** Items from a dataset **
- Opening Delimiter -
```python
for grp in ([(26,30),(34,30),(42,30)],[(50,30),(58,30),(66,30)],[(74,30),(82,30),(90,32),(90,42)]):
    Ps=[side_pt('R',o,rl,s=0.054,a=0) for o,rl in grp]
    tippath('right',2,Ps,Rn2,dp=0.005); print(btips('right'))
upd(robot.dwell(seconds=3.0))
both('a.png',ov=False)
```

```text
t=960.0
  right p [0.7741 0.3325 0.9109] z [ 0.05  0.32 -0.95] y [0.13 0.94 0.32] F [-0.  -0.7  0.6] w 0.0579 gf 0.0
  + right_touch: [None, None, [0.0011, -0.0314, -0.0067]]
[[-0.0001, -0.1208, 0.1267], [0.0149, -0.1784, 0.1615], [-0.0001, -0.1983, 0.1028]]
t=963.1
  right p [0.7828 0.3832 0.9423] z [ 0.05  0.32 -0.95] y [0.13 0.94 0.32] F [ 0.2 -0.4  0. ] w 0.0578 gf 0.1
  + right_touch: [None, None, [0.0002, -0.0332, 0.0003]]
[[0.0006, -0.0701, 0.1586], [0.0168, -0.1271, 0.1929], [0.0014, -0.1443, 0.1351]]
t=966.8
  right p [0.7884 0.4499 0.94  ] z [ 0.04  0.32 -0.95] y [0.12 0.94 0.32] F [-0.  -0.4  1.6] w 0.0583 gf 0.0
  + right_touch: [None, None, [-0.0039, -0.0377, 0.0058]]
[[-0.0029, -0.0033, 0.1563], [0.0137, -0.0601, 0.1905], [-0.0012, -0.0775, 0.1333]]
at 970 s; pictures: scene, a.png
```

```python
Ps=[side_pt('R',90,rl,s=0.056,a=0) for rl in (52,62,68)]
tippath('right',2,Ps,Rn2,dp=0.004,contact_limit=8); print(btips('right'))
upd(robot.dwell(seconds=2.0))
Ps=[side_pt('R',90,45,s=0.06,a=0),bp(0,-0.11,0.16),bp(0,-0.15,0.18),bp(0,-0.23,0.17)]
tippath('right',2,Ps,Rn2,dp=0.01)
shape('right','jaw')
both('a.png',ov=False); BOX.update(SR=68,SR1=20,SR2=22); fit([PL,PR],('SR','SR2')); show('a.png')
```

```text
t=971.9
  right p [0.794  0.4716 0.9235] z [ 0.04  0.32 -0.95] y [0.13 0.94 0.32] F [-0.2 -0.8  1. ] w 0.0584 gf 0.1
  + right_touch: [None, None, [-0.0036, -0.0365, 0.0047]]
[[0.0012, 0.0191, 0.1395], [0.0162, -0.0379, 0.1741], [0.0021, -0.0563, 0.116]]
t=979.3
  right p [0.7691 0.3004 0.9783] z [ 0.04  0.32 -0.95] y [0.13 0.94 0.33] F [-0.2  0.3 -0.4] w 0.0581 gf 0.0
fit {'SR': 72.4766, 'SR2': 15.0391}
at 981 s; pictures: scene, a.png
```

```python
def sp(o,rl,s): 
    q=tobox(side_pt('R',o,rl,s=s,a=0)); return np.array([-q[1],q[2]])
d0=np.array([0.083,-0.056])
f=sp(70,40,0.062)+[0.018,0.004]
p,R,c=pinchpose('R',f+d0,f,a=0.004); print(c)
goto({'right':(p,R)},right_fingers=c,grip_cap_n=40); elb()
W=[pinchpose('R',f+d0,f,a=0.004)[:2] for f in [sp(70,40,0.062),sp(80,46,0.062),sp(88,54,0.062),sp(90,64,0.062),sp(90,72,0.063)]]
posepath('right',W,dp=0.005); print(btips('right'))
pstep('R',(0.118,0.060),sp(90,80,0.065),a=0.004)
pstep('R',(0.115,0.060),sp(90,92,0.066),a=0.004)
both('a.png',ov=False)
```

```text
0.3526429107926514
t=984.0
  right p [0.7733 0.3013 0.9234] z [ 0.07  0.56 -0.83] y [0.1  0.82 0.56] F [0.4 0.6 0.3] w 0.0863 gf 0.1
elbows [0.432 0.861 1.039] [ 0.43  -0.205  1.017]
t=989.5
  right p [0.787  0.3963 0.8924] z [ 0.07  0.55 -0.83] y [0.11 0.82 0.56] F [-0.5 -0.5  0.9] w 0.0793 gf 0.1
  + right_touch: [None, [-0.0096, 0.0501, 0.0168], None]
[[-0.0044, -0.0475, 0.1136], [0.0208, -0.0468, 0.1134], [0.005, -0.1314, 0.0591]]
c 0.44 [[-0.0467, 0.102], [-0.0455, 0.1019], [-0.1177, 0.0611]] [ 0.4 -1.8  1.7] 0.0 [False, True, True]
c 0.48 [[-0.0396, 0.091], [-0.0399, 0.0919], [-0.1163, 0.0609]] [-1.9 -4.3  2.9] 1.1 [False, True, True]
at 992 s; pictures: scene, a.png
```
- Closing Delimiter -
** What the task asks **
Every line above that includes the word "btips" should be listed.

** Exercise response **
    tippath('right',2,Ps,Rn2,dp=0.005); print(btips('right'))
tippath('right',2,Ps,Rn2,dp=0.004,contact_limit=8); print(btips('right'))
posepath('right',W,dp=0.005); print(btips('right'))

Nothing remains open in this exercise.